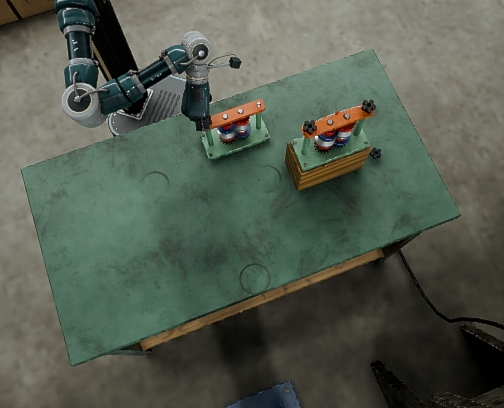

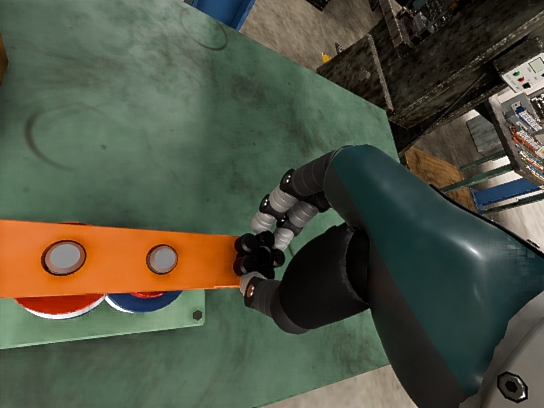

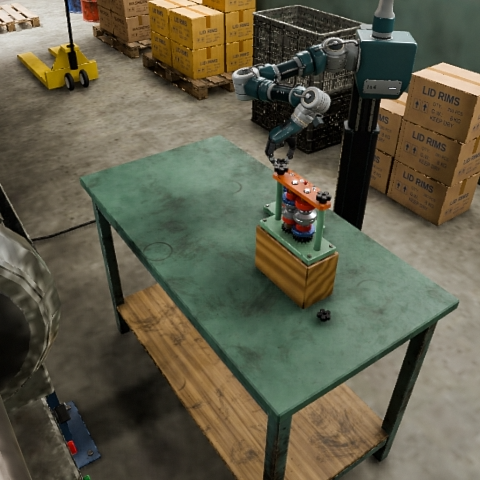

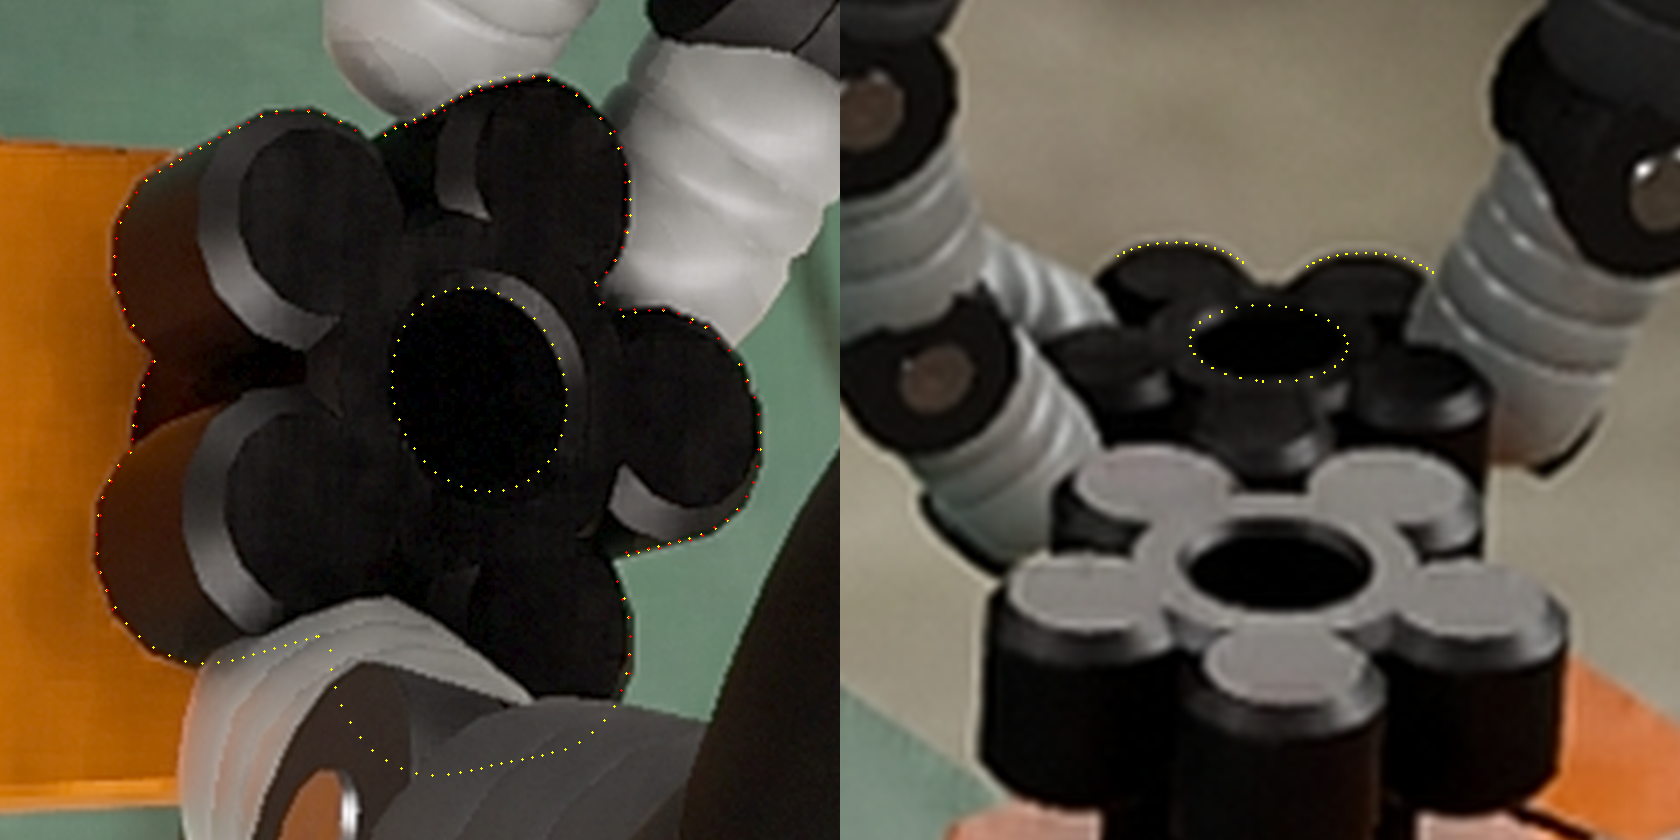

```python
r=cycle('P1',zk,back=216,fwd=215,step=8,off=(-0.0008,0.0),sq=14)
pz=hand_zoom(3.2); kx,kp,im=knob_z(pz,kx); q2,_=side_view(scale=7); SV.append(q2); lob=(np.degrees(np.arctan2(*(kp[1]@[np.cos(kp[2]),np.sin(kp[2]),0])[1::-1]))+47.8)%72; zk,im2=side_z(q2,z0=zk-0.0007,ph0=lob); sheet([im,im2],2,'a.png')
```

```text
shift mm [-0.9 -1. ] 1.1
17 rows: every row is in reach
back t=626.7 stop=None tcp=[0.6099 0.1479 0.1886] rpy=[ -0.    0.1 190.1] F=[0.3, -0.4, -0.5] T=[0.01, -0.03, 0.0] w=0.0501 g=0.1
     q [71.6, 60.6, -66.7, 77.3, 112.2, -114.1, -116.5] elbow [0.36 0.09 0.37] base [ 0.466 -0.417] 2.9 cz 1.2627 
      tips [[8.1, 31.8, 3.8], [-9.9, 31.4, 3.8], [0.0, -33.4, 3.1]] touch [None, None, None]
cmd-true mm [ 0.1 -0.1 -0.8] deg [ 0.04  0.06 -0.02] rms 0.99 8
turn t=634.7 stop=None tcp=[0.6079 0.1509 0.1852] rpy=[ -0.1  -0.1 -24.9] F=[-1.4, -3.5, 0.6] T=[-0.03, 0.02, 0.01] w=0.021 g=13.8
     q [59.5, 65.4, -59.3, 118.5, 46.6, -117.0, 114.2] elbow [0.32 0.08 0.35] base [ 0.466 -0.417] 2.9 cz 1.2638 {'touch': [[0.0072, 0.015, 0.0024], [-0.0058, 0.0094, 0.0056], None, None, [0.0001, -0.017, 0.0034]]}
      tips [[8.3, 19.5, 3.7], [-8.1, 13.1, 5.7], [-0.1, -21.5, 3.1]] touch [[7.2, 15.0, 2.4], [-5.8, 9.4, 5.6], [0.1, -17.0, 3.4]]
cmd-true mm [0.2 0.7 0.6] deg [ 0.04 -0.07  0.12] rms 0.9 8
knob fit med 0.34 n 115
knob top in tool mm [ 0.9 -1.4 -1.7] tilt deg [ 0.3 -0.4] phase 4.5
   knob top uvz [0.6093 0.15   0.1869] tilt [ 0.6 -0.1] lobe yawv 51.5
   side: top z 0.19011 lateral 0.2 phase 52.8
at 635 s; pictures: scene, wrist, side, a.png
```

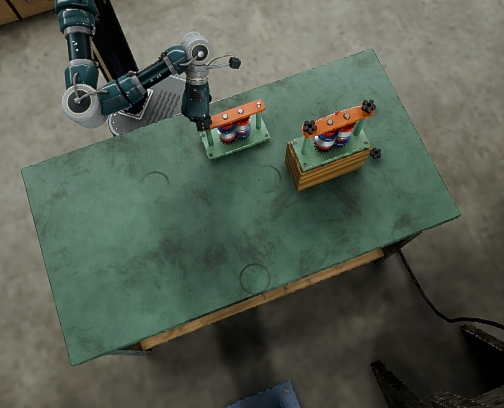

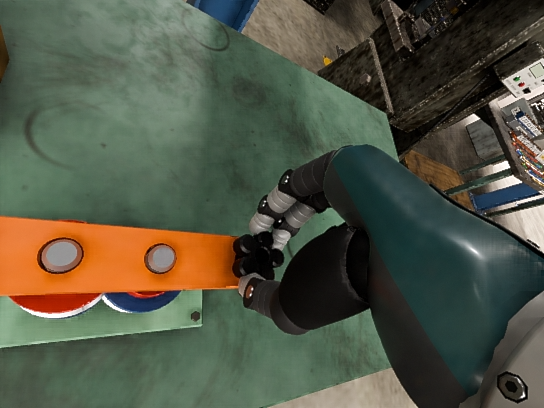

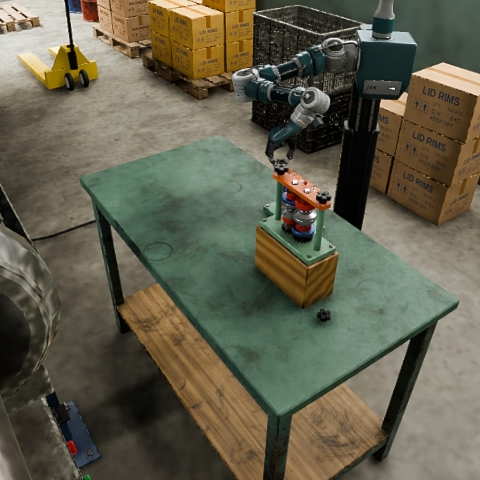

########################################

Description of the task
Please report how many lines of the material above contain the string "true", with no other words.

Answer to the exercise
2